Unjuk rasa di Jakarta pada kamis (28/8) lalu menewaskan pengemudi ojek online, Affan Kurniawan, menjadi korban akibat terlindas kendaraan taktis Brimob di kawasan Pejompongan, Jakarta. Kendaraan yang seharusnya dipergunakan untuk menunjang keselamatan warga malah menjadi penyebab kematian warga.
Dosen Fakultas Hukum Universitas Gadjah Mada, Dr. Muhammad Fatahillah Akbar, S.H., LL.M., menyebutkan kejadian penabrakan dan pelindasan ini sudah termasuk dalam kategori pidana pembunuhan bukan hanya sekedar pelanggaran etik. “Seharusnya pengemudi mobil rantis diproses hukum pidana tidak sekadar etik”, ungkapnya,Senin (1/9).
Menurutnya dari kasus tersebut ditengarai ada unsur kesengajaan yang dilakukan aparat kepolisian dengan membawa mobil rantis di tengah kerumunan dan tetap melaju ketika sudah menabrak korban. Akbar meminta agar polisi mengusut tuntas kasus penabrakan pengemudi ojek online dengan terbuka dan transparan. Ia pun meminta publik untuk mengawal kasus ini dengan tuntas agar korban dan keluarganya mendapat keadilan hukum.
Soal pengawalan aksi yang berakhir dengan tragedi ini, Akbar menilai, pihak aparat keamanan bisa mengawal aksi unjuk rasa dengan baik sebab penyampaian aspirasi merupakan hak setiap warga negara. “Pengawalan kebebasan berpendapat seharusnya dilakukan lebih hati-hati karena menyangkut massa dengan jumlah yang besar,” tuturnya.

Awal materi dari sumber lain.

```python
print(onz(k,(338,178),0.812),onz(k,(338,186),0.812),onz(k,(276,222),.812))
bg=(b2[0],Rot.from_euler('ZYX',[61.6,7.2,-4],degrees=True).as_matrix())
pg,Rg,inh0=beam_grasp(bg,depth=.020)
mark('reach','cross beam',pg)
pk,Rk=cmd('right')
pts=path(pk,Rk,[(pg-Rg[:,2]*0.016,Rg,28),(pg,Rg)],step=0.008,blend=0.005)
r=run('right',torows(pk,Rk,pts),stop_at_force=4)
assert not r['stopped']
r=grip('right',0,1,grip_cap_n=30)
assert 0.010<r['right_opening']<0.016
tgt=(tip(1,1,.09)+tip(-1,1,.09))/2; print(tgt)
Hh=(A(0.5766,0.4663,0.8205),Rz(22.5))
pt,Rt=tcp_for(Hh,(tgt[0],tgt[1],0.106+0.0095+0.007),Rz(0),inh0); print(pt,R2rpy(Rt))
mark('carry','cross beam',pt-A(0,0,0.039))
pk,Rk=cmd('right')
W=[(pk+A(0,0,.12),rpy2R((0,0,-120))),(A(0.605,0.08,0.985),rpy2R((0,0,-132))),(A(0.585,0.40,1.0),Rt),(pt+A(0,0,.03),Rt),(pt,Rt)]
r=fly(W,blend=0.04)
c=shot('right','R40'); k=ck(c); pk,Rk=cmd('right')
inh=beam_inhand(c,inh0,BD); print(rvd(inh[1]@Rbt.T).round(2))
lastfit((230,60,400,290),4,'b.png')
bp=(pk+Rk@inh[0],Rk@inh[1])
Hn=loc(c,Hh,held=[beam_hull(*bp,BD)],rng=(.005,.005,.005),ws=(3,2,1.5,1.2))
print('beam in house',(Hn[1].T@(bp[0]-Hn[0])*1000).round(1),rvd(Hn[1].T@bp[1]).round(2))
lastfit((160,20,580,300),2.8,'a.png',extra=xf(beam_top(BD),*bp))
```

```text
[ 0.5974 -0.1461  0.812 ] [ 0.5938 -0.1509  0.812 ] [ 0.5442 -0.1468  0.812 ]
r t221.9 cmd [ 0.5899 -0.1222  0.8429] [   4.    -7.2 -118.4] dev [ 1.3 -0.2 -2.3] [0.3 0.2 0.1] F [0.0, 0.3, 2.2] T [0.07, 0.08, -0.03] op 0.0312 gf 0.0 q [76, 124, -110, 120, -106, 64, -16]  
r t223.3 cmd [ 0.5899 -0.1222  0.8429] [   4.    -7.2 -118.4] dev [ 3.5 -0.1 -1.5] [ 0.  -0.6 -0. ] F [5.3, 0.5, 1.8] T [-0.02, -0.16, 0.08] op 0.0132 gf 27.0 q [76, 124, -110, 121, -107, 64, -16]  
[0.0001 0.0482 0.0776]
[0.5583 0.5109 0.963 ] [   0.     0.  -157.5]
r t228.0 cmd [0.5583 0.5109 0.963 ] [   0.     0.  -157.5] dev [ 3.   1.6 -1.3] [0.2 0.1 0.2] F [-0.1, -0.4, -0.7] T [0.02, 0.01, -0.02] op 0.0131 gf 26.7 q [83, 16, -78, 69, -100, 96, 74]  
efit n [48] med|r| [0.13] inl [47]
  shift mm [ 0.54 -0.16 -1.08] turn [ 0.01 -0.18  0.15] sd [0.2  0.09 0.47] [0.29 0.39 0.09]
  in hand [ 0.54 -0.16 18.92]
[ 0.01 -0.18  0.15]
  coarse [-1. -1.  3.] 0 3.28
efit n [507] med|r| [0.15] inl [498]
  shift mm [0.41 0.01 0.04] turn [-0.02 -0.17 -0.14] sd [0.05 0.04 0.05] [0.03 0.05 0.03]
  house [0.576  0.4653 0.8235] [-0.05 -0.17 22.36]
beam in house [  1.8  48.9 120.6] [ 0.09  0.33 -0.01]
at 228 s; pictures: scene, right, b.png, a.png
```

Ia pun mafhum dengan kemarahan publik tak terbendung pasca peristiwa tersebut. Pasalnya, pihak kepolisian yang semestinya menjadi pelindung bagi warga sipil, justru sebaliknya dengan bersikap tidak humanis dengan peserta demo. “Seharusnya dikawal dan tidak dibubarkan dengan gas air mata serta kekerasan lain,” pungkasnya.